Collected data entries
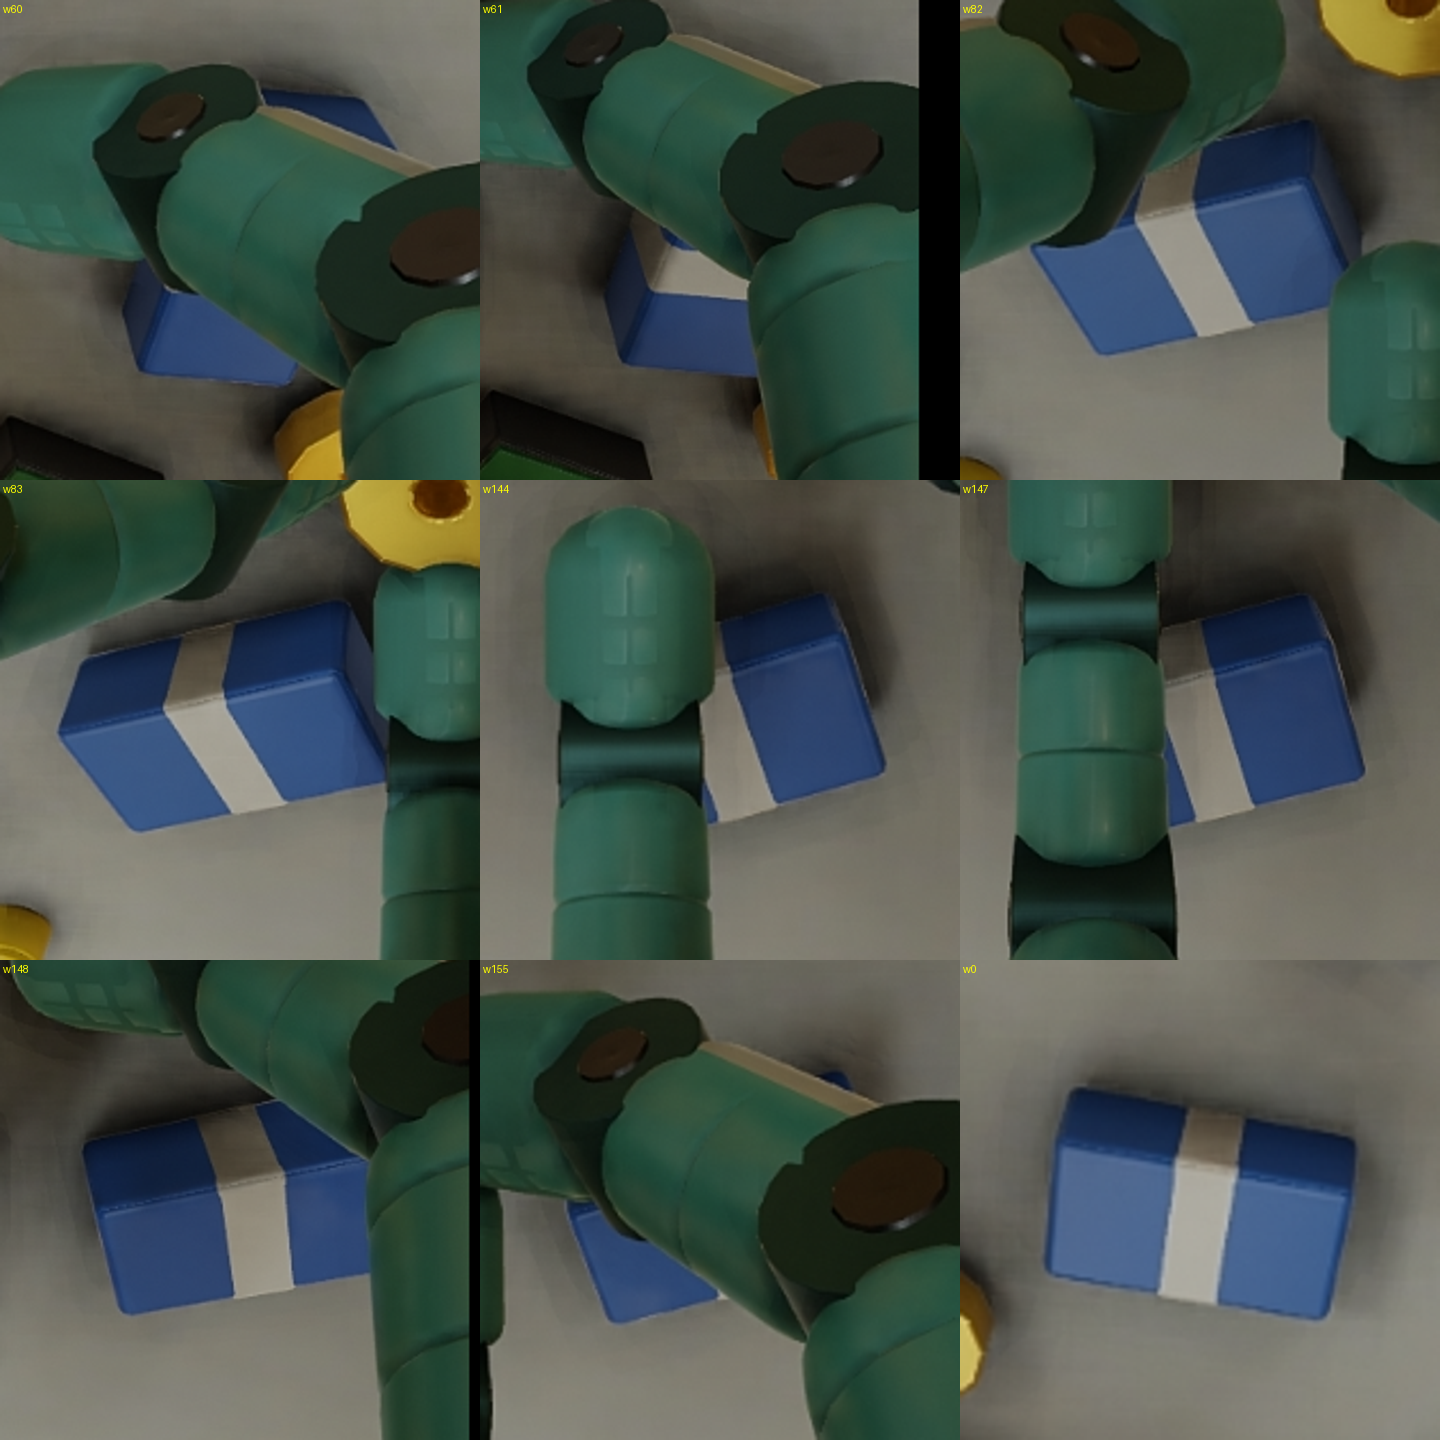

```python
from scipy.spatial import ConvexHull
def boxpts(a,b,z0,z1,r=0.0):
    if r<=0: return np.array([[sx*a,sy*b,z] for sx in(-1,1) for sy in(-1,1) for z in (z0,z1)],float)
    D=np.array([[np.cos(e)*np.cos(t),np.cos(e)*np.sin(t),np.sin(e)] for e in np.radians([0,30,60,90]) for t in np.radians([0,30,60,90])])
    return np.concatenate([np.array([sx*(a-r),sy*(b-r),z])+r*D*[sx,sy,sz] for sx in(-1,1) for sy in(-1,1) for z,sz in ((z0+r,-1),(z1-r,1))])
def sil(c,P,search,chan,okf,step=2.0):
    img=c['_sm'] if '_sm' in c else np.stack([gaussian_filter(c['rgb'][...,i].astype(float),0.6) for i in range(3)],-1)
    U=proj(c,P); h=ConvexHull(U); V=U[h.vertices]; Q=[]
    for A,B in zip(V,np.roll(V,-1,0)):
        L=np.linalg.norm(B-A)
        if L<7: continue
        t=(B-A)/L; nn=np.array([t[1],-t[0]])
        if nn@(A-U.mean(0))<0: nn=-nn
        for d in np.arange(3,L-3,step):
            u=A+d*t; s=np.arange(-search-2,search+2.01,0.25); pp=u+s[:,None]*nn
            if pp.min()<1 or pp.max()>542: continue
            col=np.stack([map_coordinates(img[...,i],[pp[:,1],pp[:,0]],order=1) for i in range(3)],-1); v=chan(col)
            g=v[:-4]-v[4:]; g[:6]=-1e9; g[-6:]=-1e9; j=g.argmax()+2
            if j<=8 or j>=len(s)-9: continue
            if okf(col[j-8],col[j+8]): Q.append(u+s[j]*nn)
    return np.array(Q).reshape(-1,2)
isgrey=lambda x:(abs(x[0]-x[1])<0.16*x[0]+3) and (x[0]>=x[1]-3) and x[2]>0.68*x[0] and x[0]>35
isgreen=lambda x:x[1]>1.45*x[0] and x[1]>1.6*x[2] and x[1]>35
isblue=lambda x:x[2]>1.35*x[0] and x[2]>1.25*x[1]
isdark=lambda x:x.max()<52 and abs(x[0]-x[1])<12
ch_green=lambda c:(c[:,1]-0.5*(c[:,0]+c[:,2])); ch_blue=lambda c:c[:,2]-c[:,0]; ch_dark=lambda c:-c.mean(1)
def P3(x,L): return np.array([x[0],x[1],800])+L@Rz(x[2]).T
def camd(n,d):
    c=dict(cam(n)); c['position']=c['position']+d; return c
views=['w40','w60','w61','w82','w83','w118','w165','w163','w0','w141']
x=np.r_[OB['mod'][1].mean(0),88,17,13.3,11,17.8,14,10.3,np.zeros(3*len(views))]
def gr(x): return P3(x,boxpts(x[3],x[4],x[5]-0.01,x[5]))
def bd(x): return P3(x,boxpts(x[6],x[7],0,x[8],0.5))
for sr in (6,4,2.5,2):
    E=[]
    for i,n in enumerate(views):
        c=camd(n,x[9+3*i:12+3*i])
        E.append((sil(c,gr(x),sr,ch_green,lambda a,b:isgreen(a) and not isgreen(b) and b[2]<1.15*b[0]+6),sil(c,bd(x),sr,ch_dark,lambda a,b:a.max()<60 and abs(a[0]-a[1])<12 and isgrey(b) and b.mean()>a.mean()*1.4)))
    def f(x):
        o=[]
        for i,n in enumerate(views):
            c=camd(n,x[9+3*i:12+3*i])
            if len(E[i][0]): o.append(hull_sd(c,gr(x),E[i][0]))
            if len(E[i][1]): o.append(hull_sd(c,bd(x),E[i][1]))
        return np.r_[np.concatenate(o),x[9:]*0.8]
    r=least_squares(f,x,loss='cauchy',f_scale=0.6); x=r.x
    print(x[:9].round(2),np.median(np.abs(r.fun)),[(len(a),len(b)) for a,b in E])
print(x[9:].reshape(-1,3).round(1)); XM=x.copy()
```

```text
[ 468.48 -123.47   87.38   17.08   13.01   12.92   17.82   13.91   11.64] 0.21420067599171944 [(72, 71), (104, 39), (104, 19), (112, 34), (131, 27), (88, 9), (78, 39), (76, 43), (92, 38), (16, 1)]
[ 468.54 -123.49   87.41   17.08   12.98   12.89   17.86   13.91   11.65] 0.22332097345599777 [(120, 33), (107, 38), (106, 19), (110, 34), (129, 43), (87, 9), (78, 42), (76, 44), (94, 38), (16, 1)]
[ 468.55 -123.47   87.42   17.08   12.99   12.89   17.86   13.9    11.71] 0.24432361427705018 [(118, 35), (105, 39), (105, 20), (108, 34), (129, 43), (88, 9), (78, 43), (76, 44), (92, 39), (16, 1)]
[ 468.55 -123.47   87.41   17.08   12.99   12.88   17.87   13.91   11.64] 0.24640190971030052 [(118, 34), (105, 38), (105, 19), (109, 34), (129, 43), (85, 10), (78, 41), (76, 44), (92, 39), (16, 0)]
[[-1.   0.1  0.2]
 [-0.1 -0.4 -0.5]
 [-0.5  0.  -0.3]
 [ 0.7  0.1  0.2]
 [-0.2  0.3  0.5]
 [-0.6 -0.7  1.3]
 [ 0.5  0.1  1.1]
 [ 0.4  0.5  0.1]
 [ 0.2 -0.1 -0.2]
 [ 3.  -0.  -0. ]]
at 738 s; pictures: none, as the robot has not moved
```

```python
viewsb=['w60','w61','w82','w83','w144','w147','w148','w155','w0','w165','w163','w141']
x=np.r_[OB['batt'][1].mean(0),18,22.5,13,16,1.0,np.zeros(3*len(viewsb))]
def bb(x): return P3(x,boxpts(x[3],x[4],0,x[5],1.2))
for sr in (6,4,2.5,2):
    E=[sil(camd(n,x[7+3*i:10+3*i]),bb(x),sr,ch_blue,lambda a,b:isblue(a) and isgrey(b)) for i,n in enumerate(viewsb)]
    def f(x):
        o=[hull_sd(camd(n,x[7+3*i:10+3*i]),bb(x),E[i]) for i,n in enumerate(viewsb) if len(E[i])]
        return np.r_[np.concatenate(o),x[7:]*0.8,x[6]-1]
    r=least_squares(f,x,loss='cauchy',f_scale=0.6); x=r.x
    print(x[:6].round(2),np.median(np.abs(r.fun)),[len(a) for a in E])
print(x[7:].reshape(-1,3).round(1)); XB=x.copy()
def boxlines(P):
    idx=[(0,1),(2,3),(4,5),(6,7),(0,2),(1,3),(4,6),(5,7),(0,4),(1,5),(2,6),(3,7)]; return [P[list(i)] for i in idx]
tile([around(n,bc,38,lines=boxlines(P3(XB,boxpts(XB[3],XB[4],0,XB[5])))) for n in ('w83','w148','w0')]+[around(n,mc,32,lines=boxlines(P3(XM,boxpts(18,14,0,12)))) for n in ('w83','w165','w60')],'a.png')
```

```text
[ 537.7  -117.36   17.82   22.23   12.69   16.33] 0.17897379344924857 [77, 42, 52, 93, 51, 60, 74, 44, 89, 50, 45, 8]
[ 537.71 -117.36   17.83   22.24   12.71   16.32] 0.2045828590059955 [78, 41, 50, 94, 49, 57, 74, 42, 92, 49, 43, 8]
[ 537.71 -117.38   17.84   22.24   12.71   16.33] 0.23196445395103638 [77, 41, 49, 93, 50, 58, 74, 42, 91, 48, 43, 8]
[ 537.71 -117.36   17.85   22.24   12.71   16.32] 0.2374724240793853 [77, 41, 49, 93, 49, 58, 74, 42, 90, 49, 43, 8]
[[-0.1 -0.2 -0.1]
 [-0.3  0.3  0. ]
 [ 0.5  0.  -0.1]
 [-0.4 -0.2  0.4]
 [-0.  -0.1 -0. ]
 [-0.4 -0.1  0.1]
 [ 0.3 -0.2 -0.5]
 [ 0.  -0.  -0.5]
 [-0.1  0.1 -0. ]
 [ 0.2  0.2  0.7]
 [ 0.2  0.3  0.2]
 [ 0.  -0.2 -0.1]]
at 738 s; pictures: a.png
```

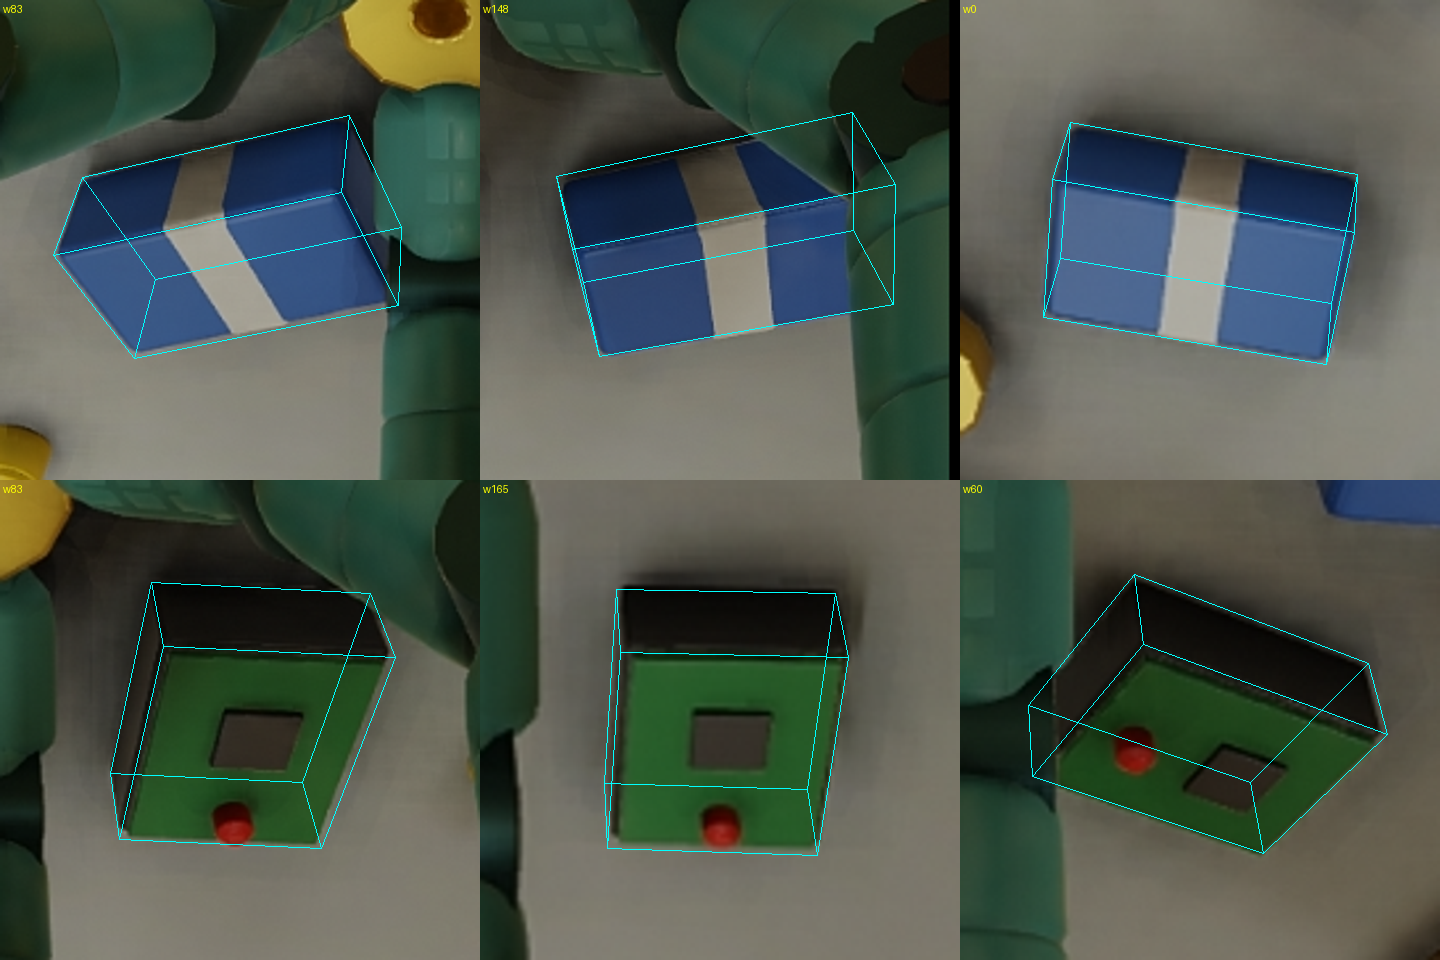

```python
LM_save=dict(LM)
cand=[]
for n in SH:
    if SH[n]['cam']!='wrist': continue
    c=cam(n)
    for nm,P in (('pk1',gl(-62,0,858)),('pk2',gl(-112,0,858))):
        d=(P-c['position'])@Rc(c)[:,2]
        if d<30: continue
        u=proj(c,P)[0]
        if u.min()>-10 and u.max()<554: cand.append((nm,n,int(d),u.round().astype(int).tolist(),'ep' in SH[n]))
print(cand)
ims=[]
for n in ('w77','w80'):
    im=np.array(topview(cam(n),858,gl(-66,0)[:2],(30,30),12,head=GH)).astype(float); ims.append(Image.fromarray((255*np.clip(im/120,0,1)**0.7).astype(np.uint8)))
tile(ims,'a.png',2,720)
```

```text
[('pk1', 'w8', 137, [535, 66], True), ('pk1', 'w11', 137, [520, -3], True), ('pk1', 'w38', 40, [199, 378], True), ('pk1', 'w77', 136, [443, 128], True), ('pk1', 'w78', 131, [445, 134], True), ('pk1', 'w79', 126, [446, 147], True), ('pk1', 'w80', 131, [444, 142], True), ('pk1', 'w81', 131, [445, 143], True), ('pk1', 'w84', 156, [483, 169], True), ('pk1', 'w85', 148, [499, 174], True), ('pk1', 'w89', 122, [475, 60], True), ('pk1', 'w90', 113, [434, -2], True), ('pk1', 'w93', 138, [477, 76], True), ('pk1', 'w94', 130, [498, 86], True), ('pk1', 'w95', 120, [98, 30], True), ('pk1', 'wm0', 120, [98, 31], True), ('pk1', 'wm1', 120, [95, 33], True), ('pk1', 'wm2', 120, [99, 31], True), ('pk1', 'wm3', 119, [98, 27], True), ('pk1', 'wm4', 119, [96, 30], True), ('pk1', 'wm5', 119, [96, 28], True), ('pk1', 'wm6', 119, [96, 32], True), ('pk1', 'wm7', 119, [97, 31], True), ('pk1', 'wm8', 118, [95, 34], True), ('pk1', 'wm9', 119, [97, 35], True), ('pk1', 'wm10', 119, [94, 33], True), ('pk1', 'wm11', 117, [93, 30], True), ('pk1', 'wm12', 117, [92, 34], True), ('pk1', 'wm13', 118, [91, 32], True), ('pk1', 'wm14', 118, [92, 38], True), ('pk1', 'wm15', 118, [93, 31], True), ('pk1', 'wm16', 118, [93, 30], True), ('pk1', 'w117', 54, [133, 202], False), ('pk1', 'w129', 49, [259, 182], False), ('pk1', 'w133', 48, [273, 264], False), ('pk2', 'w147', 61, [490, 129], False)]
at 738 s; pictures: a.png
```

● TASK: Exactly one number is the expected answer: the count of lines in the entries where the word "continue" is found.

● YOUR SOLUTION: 5